Eis que uma vizinha pergunta, assim como se fosse a coisa mais normal do mundo, se eu não queria umas larvinhas de bicho-da-seda que sobraram da criação da escola do filhinho dela. Oi? Bicho-da-seda, você diz… dos que produzem seda? Seda… de verdade? As gerações mais novas de portugueses não são muito familiarizadas com a sericultura, mas os mais velhos recordam com afeição suas caixas de sapato com as lagartas de estimação e folhas de amoreira carcomidas. E é claro que eu as trouxe para casa, tão franzinas, nem deveriam comer muito. Em algumas semanas, estavam da grossura do meu dedo e fazendo as folhas sumirem em questão de minutos. E só comem folhas de amoreira. Me transformei numa traficante de folhas dos parques, fornecendo alimento não só para as minhas lagartas como também para as da vizinha, que também não sabia no que tinha se metido.
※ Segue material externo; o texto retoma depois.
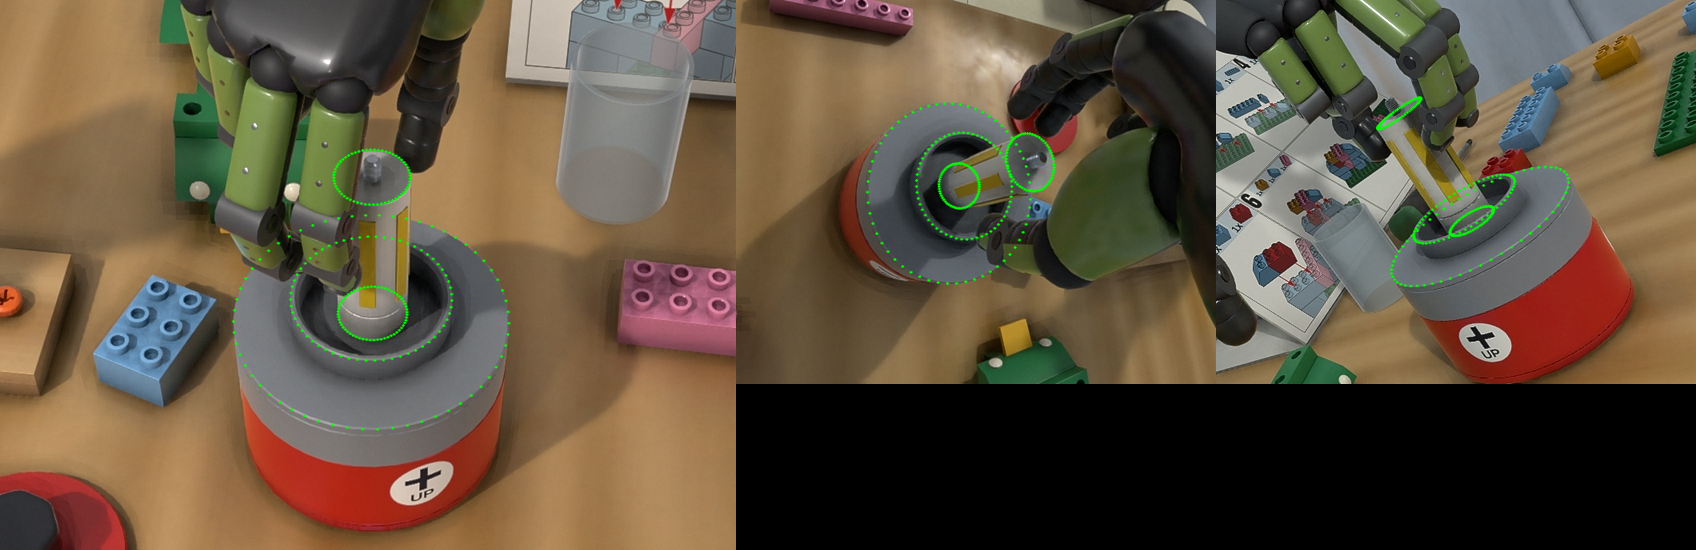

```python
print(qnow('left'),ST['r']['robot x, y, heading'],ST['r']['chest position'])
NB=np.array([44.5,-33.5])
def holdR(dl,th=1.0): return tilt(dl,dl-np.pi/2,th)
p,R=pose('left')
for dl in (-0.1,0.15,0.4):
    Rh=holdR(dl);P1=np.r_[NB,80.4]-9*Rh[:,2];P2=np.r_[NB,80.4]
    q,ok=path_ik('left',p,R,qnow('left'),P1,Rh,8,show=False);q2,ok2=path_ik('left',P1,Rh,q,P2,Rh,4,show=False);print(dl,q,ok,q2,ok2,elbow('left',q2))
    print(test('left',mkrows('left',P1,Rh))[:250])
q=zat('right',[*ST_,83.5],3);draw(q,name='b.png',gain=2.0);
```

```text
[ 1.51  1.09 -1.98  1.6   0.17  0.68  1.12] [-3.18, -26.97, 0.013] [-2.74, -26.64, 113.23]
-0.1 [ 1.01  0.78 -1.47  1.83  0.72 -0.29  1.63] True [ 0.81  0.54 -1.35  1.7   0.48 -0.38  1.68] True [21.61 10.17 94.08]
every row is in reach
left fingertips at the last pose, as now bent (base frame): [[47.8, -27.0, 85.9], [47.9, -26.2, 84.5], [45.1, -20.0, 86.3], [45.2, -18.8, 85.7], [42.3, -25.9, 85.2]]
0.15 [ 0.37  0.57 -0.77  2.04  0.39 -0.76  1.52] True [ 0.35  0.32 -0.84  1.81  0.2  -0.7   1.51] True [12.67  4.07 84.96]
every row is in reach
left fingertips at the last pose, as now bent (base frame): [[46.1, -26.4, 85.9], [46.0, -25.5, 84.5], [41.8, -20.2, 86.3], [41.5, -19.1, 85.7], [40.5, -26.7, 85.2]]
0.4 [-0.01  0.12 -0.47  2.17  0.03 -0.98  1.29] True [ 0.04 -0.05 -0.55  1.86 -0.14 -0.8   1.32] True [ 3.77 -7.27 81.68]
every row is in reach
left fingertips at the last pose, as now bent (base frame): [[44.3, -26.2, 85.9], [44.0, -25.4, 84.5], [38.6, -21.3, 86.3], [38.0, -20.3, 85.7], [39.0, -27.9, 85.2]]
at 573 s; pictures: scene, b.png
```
Enquanto as bichinhas ruminavam, claro que passei noites pesquisando o fascinante mundo delas. Claro que tirei 7674566789 fotos. Fiz questão de mostrar todo o ciclo e metamorfose em detalhes, com direito a observação em microscópio, para o meu filho. Tudo o que eu ia aprendendo, contava para minha irmã, em conversas intermináveis ao telefone. Eu sabia que ela compartilhava do mesmo entusiasmo.
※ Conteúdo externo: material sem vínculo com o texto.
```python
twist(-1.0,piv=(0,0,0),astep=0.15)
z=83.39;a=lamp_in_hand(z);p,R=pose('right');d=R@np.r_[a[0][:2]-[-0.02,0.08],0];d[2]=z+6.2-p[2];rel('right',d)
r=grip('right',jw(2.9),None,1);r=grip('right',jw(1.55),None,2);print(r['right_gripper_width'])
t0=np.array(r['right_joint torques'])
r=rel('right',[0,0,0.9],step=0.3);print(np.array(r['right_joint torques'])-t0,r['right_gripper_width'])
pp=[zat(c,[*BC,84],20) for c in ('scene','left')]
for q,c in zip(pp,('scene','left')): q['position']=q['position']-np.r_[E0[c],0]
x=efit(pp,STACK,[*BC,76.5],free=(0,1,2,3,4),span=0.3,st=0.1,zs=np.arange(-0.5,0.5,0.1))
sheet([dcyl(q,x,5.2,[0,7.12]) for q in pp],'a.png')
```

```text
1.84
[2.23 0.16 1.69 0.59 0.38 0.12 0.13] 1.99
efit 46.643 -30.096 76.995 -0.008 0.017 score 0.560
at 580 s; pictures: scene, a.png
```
Reza a lenda que a descoberta da seda ocorreu na China, quando um casulo caiu das árvores dentro da xícara de chá da então Imperatriz Leizu. Com a ajuda do calor da bebida, ela foi capaz de desenrolar o fio do casulo e enrolá-lo no dedo, percebendo, assim, que este era contínuo. Como cada casulo pode render de trezentos a novecentos metros de fio, eu imagino a cara lá da Leizu, enrolando e pensando “WTF”… O cultivo é conhecido desde 3500 a.C. e foi mantido em segredo até 550 d.C., quando vários ovos foram contrabandeados por monges persas para Constantinopla. É ou não é uma história de filme?
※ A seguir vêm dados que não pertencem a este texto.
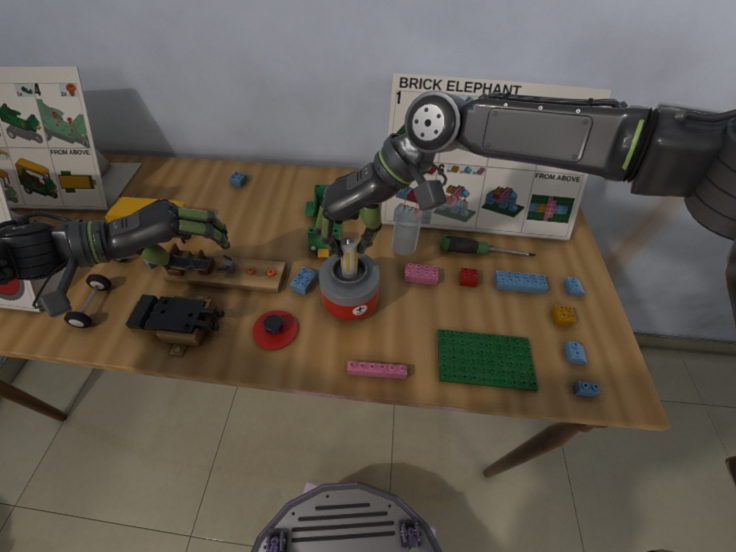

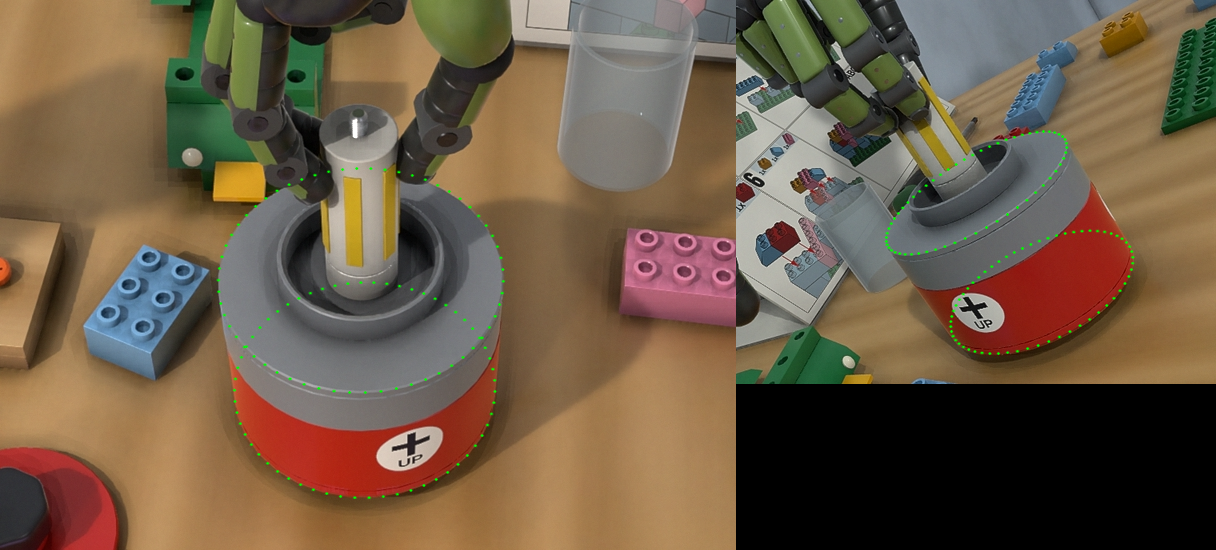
Mas as informações que pude adquirir ao vivaço foram igualmente fascinantes: enquanto devoram as folhas, as lagartas de Bombix mori fazem um barulhinho bom de chuva fina no telhado. Seu “sangue” (hemolinfa) é azul, por ser baseado em cobre e não em ferro como o nosso, podendo ser visto, a olho nu, sendo bombeado através da pele do seu dorso!
São gostosas de tocar: sequinhas, geladas, sedosas. Com pezinhos de ventosa que grudam. Não mordem. Trocam de pele várias vezes enquanto vão crescendo. Fazem cocô em forma de mini amoras. Na maior parte das vezes, na indústria da seda, são impedidas de se transformar em mariposas para que não danifiquem seus casulos: são fervidas vivas dentro deles e viram petiscos em alguns países. Mas não na minha casa, obviamente.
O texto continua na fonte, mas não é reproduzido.